Working at a venue for weddings and large events, I can tell that many people are not very familiar with the etiquette of their place setting (I wasn’t until I started working there, either!), so I put together some pictures to help us out. Here we go…
Let’s pretend you get to a fancy table like this (with chairs, of course) and you sit down. Why do you have 3 forks? 2 knives? Multiple glasses? What’s what and how do you prepare yourself for the unknown meal that is about to be presented to you?
…or maybe you’re eating over a friend’s place and it’s a little bit less formal. Do all of the same rules still apply?
Here’s what you need to know:
The number of utensils laid on the table initially is determined by the number of courses. A place setting for a multi-course meal is crowded with flatware and stemware. To alleviate clutter, no more than 3 forks, 3 knives and a soup spoon are laid on the table initially.
Because most people are right-handed, the knife and spoon are laid on the right side of the plate and the fork on the left (left-handed diners can reverse this setting if they’d like). The prongs of the knife face the plate. This custom dates back to the middle ages when an inward-facing blade represented goodwill, versus an outward-facing blade, ready for swift retaliation against an enemy.
Flatware is placed on the table based on common sense, comfort, convenience and symmetrical alignment (this is why a well-set table is so pleasing to the eye). The lower edges of utensils are lined up with the bottom of the plate, about 1 inch from the edge of the table. Utensils should be placed about 1 inch from the sides of the plate/bowl so as not to be hidden. They are placed on the table in the order of use for each course, starting on the outside of the place setting and working their way inward toward the plate.
When salad is served as a side dish to the main course, we would use one fork and knife for both. However, if salad is its own course, you would use one set of flatware (fork and knife) for salad, then send it away, then use another set for your main course.
If you start out the meal with a place setting like this (see the middle picture first), here’s how you’ll eat and send your dishes away. Looking at the flatware (aka silverware), we can tell that there will be two courses for which we’ll need a fork and a knife, and that before these, we’ll be using a spoon for soup (sorry I don’t have any soup spoons at home. They’re usually more round). The top left plate and knife are for bread and butter and can be sent back with any course’s dishes (it’s okay to hold onto them and finish your bread with your main course). In the first picture for each course, flatware is placed as if we’re still working on the (delicious, invisible) food. In the 2nd picture, flatware is placed to indicate that we are finished. Notice where it is on the plate. Some people may criss-cross the knife and fork to show that they are finished, and that’s okay, too! After the soup course, salad course, and main course, we can slide the fork and spoon down for dessert and coffee. (Note: Each meal is different, so the setting will not be the same for every event you attend. Look for a menu on the table for more guidance and remember, if you make a mistake or send a knife or fork that you need away, it’s okay- you can always ask for another).

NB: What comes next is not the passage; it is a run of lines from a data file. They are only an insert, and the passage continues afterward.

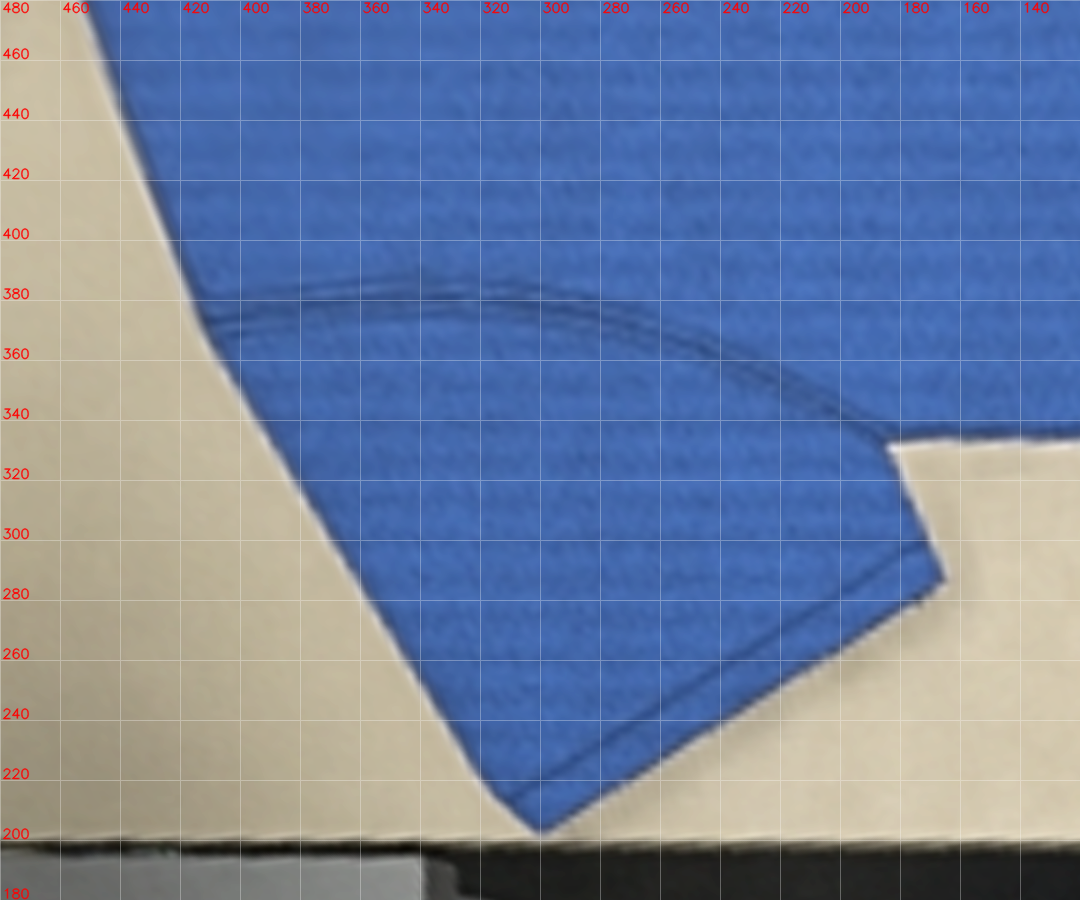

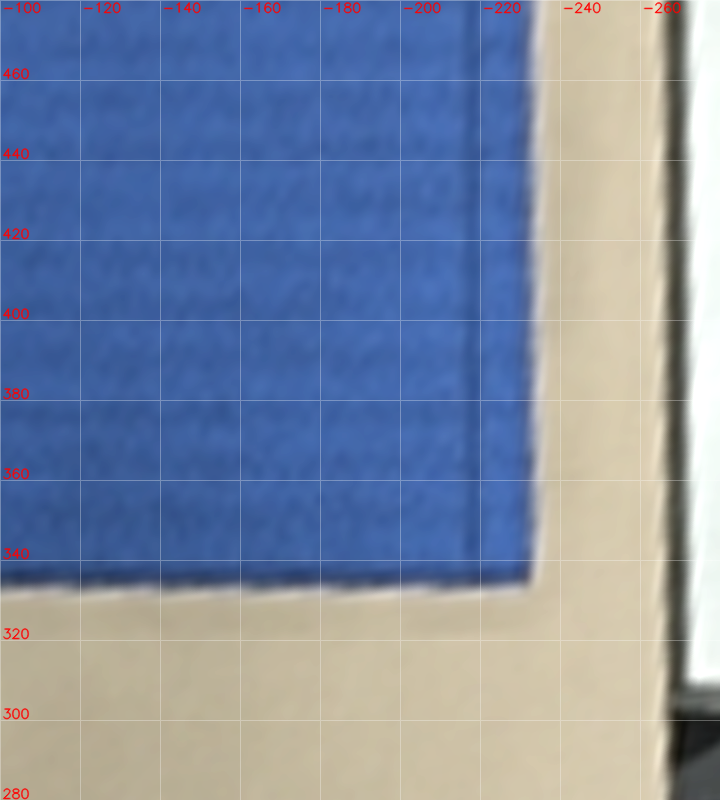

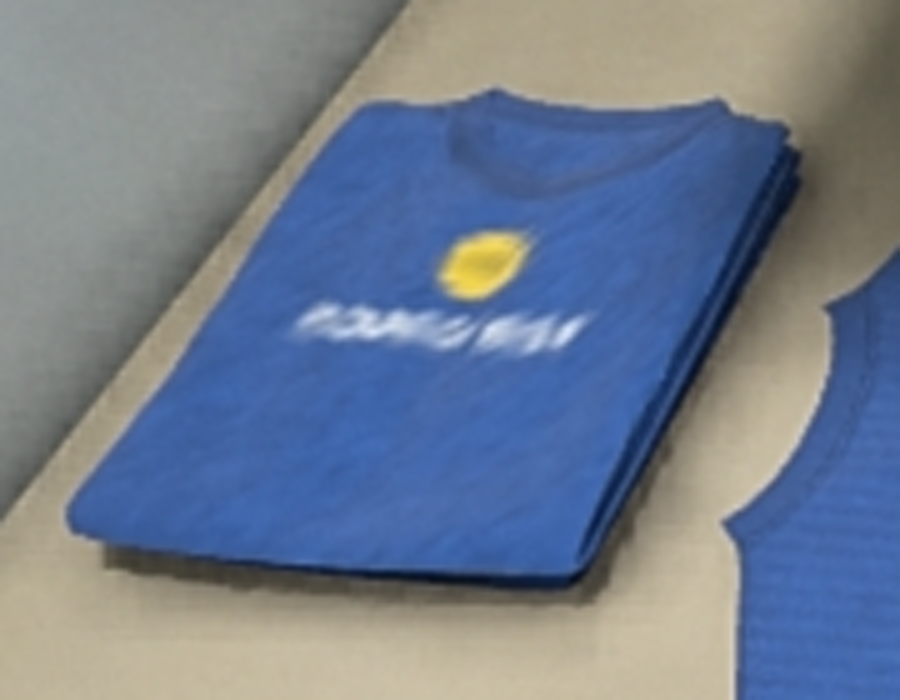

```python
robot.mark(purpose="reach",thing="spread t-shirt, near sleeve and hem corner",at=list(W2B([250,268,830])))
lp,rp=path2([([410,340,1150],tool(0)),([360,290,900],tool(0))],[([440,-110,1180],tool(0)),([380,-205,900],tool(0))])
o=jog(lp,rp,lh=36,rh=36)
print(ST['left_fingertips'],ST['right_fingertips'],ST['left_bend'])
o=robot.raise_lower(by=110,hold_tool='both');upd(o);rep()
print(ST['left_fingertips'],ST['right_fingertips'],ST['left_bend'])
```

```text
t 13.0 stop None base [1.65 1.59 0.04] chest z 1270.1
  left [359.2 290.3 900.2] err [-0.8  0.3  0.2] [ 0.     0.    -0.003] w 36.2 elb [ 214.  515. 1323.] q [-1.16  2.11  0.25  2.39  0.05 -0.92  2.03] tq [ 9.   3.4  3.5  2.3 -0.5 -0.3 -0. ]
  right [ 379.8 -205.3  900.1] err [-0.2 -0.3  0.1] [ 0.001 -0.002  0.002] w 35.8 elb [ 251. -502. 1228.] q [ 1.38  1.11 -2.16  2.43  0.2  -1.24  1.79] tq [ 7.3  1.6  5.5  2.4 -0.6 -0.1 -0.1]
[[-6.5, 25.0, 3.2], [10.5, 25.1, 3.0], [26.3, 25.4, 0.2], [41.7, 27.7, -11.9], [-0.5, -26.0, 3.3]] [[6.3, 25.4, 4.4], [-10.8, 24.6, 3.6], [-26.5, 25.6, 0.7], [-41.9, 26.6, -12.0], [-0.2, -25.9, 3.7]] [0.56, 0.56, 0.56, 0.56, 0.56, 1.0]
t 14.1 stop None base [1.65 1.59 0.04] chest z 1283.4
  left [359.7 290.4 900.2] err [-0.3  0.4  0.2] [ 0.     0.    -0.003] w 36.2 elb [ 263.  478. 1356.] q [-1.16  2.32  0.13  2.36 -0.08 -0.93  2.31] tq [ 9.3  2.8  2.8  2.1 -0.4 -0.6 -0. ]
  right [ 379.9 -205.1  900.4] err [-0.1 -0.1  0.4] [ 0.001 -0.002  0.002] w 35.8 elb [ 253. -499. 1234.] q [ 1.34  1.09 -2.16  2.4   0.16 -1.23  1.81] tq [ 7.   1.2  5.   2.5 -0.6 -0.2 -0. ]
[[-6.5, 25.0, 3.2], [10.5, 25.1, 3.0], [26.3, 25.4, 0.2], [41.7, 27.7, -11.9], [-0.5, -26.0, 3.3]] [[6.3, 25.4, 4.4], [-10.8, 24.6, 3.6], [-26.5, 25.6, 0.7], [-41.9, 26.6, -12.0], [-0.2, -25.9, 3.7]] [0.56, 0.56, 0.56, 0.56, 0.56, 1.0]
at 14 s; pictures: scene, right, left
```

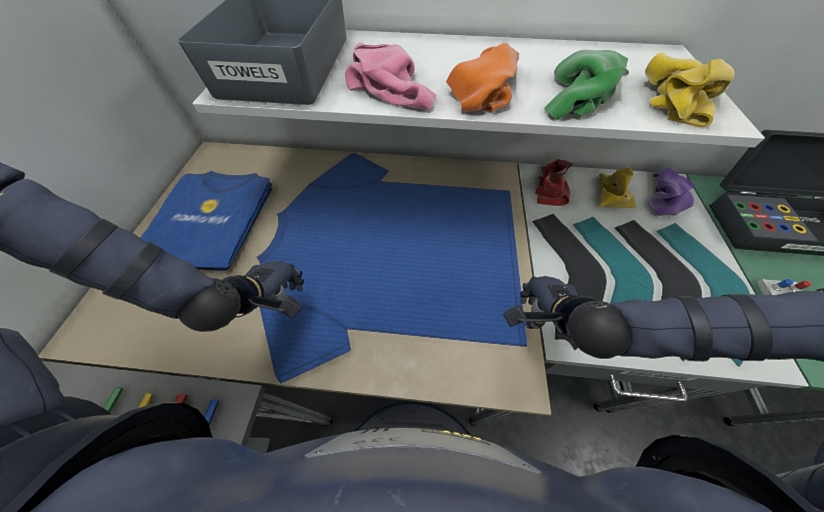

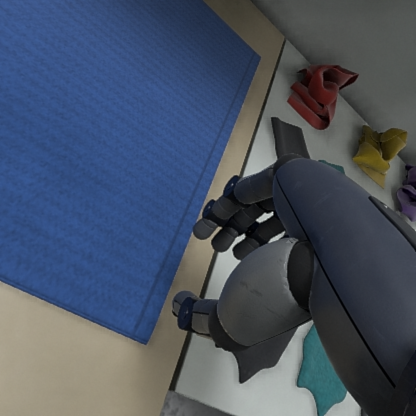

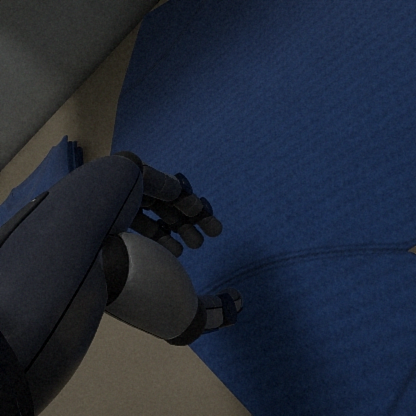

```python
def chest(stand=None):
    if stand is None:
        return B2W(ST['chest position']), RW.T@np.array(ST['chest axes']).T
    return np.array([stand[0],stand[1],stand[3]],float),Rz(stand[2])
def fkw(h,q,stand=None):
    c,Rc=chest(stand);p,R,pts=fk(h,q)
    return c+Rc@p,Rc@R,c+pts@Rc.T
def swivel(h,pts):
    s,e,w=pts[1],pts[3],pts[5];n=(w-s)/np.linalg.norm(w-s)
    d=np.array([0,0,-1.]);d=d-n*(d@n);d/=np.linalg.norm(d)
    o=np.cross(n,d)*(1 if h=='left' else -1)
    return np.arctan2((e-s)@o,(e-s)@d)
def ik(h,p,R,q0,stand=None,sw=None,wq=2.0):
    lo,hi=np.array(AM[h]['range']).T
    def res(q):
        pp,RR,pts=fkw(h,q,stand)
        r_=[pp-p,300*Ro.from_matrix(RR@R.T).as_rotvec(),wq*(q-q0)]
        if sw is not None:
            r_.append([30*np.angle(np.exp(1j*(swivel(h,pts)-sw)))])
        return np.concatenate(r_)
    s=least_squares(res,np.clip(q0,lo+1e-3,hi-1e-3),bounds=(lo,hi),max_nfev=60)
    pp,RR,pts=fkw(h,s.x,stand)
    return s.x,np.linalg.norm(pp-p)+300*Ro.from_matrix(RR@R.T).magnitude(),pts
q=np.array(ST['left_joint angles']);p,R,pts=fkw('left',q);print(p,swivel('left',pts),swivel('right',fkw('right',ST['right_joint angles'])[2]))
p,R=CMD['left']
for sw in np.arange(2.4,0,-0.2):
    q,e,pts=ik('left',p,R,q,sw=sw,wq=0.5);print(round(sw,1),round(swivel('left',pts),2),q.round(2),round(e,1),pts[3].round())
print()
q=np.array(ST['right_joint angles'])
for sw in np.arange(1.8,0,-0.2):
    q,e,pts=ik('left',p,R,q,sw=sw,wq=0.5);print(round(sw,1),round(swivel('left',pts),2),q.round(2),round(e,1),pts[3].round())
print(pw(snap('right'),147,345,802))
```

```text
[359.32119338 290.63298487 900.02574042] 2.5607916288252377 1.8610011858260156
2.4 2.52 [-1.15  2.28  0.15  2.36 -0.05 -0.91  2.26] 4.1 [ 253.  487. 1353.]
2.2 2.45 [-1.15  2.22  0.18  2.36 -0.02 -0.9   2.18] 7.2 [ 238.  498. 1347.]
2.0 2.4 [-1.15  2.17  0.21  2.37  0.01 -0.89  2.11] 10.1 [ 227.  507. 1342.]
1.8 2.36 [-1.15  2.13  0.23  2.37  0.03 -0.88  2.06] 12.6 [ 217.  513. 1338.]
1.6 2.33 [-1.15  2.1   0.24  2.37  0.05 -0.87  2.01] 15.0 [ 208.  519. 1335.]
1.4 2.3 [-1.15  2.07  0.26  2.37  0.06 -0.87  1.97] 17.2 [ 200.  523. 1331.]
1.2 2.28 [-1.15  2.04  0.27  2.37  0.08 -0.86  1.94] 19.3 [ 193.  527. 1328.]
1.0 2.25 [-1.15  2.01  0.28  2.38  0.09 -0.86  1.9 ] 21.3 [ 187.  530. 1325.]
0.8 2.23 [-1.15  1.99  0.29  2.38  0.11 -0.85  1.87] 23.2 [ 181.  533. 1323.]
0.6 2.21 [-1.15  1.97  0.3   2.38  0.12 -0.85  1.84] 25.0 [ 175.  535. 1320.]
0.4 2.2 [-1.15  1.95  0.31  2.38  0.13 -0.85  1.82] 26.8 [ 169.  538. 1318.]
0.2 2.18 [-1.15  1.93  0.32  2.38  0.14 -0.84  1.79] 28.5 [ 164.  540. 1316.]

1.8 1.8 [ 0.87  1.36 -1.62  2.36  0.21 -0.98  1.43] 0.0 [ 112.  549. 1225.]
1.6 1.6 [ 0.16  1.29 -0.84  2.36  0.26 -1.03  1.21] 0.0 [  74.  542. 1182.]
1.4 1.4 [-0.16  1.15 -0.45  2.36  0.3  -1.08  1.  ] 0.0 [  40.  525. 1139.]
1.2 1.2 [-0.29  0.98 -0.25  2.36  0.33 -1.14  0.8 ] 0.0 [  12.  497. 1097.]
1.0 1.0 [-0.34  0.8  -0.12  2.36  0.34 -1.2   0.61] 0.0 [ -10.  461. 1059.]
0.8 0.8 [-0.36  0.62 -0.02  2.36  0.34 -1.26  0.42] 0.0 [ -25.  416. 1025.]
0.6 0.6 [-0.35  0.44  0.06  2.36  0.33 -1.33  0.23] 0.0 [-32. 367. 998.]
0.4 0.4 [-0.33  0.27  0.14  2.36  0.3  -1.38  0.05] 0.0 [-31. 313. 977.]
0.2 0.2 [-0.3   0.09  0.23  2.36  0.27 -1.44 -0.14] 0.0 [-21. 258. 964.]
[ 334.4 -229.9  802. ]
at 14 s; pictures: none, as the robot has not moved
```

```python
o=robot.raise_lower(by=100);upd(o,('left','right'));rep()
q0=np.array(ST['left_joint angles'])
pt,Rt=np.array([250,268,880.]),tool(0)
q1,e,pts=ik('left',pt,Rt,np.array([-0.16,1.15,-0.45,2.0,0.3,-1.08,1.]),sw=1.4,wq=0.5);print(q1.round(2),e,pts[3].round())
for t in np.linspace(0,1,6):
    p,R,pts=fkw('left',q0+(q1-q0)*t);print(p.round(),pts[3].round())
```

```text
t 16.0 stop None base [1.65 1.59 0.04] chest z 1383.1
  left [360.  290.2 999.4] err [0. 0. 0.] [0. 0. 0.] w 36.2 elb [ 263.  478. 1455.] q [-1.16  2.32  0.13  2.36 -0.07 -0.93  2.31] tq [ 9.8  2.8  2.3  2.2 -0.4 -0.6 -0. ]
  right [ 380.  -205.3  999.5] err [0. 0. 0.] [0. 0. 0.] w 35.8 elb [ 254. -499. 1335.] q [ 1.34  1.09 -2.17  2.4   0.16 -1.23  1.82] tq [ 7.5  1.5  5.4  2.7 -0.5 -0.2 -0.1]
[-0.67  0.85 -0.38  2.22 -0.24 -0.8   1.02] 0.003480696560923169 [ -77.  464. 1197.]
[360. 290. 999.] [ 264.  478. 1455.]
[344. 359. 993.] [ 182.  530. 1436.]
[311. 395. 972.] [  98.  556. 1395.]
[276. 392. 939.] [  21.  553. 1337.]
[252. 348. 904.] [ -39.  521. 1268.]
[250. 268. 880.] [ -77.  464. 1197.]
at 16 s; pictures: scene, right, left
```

This place setting is also set for drinks. The top glass is for wine (sometimes you may see two wine glasses- one for red and one for white), the next one is for champagne, and a third will be placed with water closer to the event’s start time.
The top silverware position would be used if you had to step away from the table but did not want your food to be cleared yet. Use this kindly, as your server will be awaiting the space for your next course.
A soiled utensil should not be laid on the table after it is used. This includes spoons for iced beverages (where you would leave the spoon in the glass while drinking) and tea/coffee (where you would leave the spoon on a saucer).
Did You Know…?
In the Middle Ages, European noblemen owned 2 knives: A large one used as a kitchen tool and a small one used as an eating utensil and a dagger.
In Medieval times, a host did not supply dinner knives. Noblemen carried their own carried in a leather sheath on their belts. Peasants carried knives in stockings strapped to their legs. The saying ‘to whet the appetite’ came from the same time when a whetstone was placed at the entrance to a great hall so that guests could sharpen their knives before a great feast? When we say ‘whet your whistle’ today, we can be grateful that we don’t actually have to!
The knife was the first utensil and was initially used as a tool to cut and to spear large sections of meat. Soon the fork was developed and the knife’s shape was changed accordingly.
Louis XIV was the first king to provide guests with a knife, fork and spoon, and by the 18th century, suites (sets) of matched flatware were fashionable throughout Europe and England. By the mid 18th century, these sets were available and affordable enough for those of average means to have their own sets.
I think you’re ready for your next meal now. When we eat at home, we tend to create a very informal setting for ourselves and our families, but it can be fun to set the table in a more formal, traditional way. Try it for your next meal or your next party, and remember that these traditions have been around for centuries, and will be around for many, many years to come!